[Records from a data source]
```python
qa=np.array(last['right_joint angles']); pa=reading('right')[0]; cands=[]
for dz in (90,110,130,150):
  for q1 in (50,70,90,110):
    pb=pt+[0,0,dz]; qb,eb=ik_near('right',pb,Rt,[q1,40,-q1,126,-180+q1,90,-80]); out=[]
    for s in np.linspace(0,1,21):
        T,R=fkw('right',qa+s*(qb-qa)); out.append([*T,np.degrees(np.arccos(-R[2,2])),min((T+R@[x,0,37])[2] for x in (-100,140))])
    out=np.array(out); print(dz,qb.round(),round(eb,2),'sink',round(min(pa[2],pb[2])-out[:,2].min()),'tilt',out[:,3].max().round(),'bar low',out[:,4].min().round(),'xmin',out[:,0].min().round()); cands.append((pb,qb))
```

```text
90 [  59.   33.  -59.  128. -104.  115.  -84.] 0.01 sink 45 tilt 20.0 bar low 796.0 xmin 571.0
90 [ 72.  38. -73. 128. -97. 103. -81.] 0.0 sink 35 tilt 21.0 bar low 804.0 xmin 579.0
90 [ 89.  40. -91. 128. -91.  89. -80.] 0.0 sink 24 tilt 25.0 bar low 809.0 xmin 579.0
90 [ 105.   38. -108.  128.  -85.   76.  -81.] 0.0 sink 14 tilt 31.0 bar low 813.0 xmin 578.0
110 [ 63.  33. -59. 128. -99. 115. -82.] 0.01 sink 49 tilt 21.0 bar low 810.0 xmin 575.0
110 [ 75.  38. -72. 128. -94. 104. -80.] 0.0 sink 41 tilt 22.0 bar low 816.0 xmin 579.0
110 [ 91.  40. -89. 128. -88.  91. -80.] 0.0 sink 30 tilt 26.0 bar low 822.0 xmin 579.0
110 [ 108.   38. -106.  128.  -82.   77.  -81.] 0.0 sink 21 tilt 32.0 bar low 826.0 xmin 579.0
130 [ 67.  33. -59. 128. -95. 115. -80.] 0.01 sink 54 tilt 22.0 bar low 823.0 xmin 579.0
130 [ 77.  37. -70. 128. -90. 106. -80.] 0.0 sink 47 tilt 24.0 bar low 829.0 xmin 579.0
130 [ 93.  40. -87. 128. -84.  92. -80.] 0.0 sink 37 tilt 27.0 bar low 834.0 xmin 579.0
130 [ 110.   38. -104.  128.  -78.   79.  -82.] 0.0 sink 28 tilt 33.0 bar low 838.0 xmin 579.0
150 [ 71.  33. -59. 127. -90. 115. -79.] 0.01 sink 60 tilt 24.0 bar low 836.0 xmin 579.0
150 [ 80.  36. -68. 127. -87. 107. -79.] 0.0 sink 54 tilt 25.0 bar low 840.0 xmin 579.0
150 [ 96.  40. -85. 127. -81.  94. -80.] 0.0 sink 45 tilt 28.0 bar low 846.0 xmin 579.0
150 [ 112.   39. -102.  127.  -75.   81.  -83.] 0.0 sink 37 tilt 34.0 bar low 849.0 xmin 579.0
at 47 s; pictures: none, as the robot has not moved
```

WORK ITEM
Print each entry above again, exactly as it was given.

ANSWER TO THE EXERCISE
```python
qa=np.array(last['right_joint angles']); pa=reading('right')[0]; cands=[]
for dz in (90,110,130,150):
  for q1 in (50,70,90,110):
    pb=pt+[0,0,dz]; qb,eb=ik_near('right',pb,Rt,[q1,40,-q1,126,-180+q1,90,-80]); out=[]
    for s in np.linspace(0,1,21):
        T,R=fkw('right',qa+s*(qb-qa)); out.append([*T,np.degrees(np.arccos(-R[2,2])),min((T+R@[x,0,37])[2] for x in (-100,140))])
    out=np.array(out); print(dz,qb.round(),round(eb,2),'sink',round(min(pa[2],pb[2])-out[:,2].min()),'tilt',out[:,3].max().round(),'bar low',out[:,4].min().round(),'xmin',out[:,0].min().round()); cands.append((pb,qb))
```

```text
90 [  59.   33.  -59.  128. -104.  115.  -84.] 0.01 sink 45 tilt 20.0 bar low 796.0 xmin 571.0
90 [ 72.  38. -73. 128. -97. 103. -81.] 0.0 sink 35 tilt 21.0 bar low 804.0 xmin 579.0
90 [ 89.  40. -91. 128. -91.  89. -80.] 0.0 sink 24 tilt 25.0 bar low 809.0 xmin 579.0
90 [ 105.   38. -108.  128.  -85.   76.  -81.] 0.0 sink 14 tilt 31.0 bar low 813.0 xmin 578.0
110 [ 63.  33. -59. 128. -99. 115. -82.] 0.01 sink 49 tilt 21.0 bar low 810.0 xmin 575.0
110 [ 75.  38. -72. 128. -94. 104. -80.] 0.0 sink 41 tilt 22.0 bar low 816.0 xmin 579.0
110 [ 91.  40. -89. 128. -88.  91. -80.] 0.0 sink 30 tilt 26.0 bar low 822.0 xmin 579.0
110 [ 108.   38. -106.  128.  -82.   77.  -81.] 0.0 sink 21 tilt 32.0 bar low 826.0 xmin 579.0
130 [ 67.  33. -59. 128. -95. 115. -80.] 0.01 sink 54 tilt 22.0 bar low 823.0 xmin 579.0
130 [ 77.  37. -70. 128. -90. 106. -80.] 0.0 sink 47 tilt 24.0 bar low 829.0 xmin 579.0
130 [ 93.  40. -87. 128. -84.  92. -80.] 0.0 sink 37 tilt 27.0 bar low 834.0 xmin 579.0
130 [ 110.   38. -104.  128.  -78.   79.  -82.] 0.0 sink 28 tilt 33.0 bar low 838.0 xmin 579.0
150 [ 71.  33. -59. 127. -90. 115. -79.] 0.01 sink 60 tilt 24.0 bar low 836.0 xmin 579.0
150 [ 80.  36. -68. 127. -87. 107. -79.] 0.0 sink 54 tilt 25.0 bar low 840.0 xmin 579.0
150 [ 96.  40. -85. 127. -81.  94. -80.] 0.0 sink 45 tilt 28.0 bar low 846.0 xmin 579.0
150 [ 112.   39. -102.  127.  -75.   81.  -83.] 0.0 sink 37 tilt 34.0 bar low 849.0 xmin 579.0
at 47 s; pictures: none, as the robot has not moved
```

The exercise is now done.